7. The learned counsel for the defendants has urged only
one ground at the time of hearing of this appeal namely that
there was no negligence on the part of the defendants and,
therefore, the defendants are not liable to pay any
compensation whatsoever to the plaintiff. It is submitted that
the defendants took all possible care and precaution in the
treatment. Gas gangrene is a disease which can happen to
anyone at any time, even with the smallest of injuries by pin
prick or by abrasion like tetanus. The incubation period is 2-3
days before the onset of the disease and there is rapid
progression of the same once the bacteria establishes actively.

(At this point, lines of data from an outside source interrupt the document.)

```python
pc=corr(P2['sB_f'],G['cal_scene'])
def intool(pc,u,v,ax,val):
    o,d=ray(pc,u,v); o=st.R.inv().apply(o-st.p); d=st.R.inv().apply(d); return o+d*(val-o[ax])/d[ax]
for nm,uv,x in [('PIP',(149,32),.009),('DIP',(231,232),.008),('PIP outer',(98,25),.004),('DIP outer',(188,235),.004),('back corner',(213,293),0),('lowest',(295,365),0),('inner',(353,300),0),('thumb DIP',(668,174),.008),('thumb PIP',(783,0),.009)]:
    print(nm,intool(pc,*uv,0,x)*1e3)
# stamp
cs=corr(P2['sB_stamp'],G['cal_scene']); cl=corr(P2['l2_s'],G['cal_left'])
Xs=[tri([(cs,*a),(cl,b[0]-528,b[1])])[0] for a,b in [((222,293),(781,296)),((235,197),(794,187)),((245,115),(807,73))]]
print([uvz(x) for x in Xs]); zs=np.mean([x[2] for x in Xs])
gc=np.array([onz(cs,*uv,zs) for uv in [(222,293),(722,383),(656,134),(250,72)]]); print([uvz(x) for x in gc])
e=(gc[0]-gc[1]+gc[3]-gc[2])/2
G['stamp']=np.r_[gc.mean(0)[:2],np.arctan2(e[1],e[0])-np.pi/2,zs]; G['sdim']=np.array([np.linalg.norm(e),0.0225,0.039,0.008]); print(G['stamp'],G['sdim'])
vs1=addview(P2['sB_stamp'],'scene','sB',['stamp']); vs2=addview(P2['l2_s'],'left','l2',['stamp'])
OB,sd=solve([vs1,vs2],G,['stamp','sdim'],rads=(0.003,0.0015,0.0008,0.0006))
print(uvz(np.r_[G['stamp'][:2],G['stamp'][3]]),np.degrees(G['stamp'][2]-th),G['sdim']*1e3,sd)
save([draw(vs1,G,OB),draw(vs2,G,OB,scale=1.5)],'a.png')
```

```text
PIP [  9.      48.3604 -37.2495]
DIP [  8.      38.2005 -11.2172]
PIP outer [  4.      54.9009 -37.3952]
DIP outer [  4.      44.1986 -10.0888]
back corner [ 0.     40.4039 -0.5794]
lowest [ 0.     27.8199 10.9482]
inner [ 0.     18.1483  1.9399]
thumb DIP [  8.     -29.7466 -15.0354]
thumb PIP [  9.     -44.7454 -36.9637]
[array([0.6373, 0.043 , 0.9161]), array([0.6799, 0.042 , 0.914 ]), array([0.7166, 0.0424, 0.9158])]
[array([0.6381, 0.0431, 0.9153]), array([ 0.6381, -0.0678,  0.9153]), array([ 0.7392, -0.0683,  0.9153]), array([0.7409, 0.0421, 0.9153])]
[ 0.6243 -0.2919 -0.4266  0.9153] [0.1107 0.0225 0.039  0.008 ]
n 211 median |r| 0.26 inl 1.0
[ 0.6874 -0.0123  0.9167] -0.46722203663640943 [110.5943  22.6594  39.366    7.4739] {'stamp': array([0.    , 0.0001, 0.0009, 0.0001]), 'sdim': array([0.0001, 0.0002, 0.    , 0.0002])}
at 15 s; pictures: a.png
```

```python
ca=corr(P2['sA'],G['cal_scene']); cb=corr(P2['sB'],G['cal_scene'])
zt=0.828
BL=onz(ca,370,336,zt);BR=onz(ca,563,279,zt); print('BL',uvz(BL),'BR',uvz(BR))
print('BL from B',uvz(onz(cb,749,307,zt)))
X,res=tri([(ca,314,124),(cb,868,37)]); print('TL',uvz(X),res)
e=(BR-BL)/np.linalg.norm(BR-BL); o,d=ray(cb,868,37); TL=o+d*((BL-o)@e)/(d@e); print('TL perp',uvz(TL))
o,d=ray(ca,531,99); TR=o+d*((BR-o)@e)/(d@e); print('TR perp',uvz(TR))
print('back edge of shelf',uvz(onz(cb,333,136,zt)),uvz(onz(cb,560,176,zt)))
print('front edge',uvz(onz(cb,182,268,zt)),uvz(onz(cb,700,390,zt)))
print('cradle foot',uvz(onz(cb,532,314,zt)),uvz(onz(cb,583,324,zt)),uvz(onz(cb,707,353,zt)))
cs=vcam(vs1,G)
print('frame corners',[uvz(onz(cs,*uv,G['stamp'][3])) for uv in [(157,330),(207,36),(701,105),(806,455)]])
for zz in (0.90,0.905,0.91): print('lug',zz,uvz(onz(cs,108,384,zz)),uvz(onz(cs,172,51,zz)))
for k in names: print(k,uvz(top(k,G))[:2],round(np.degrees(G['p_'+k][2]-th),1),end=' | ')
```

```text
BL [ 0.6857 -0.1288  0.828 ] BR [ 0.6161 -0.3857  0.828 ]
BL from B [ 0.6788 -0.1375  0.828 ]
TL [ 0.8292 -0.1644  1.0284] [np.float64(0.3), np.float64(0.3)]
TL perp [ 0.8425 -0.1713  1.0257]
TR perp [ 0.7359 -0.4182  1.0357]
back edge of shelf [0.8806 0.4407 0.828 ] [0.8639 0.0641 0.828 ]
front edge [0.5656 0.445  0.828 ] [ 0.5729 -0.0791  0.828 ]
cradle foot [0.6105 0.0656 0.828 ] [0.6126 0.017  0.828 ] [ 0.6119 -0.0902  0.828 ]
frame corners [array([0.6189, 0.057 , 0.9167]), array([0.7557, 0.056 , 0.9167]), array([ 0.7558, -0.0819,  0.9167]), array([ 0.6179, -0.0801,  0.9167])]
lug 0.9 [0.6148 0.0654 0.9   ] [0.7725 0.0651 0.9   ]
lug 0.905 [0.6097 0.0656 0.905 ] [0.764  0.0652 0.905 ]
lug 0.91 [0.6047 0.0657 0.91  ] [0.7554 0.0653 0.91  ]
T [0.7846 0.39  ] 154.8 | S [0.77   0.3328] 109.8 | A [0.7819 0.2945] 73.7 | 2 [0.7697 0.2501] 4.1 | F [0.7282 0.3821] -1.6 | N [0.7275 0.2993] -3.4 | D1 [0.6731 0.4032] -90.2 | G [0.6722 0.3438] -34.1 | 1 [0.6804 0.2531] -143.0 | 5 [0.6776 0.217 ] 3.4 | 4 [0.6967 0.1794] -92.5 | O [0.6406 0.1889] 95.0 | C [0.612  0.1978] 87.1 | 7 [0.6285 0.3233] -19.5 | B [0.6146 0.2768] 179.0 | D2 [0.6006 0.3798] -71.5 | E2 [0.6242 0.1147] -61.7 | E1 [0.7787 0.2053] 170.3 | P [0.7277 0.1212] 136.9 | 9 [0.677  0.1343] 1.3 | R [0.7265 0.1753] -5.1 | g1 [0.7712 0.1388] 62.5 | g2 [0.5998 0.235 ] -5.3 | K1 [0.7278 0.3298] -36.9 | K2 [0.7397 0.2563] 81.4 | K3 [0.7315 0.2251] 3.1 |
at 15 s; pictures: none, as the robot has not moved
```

The defendants gave medications which included antibiotics,
fasciotomy, hyperbaric oxygen and AGGS upon observing the
signs of this disease. The doctors decided to amputate the
limb of the plaintiff to save his life on 14th May, 2000 only after
getting confirmed that there was onset of gas gangrene, by
laboratory tests. The whole case of negligence was built upon
noting by a resident doctor in casualty ward regarding
suspected gas gangrene. Had the patient developed gas
gangrene on 11th May, 2000 then by the second day, there
would have been foul smell emanating from his wound. The
onset of gas gangrene is sudden and dramatic. Symptoms
usually begin suddenly and quickly worsen. X-Ray, CT Scan or
MRI of the area may show gas in the tissues. Without
treatment, death occurs within 48 hours. The learned counsel
for the defendants refer to and rely upon the literature on gas
gangrene and the judgment of the Supreme Court in Kusum
Sharma v. Batra Hospital and Medical Research Centre,
(2010) 3 SCC 480 in which the Supreme Court laid down the
following principles for deciding the case of medical
negligence:-
"89. On scrutiny of the leading cases of medical negligence both in our country and other countries specially United Kingdom, some basic principles emerge in dealing with the cases of medical negligence. While deciding whether the medical professional is guilty of medical negligence following well-known principles must be kept in view:
I. Negligence is the breach of a duty exercised by omission to do something which a reasonable man, guided by those considerations which ordinarily regulate the conduct of human affairs, would do, or doing something which a prudent and reasonable man would not do.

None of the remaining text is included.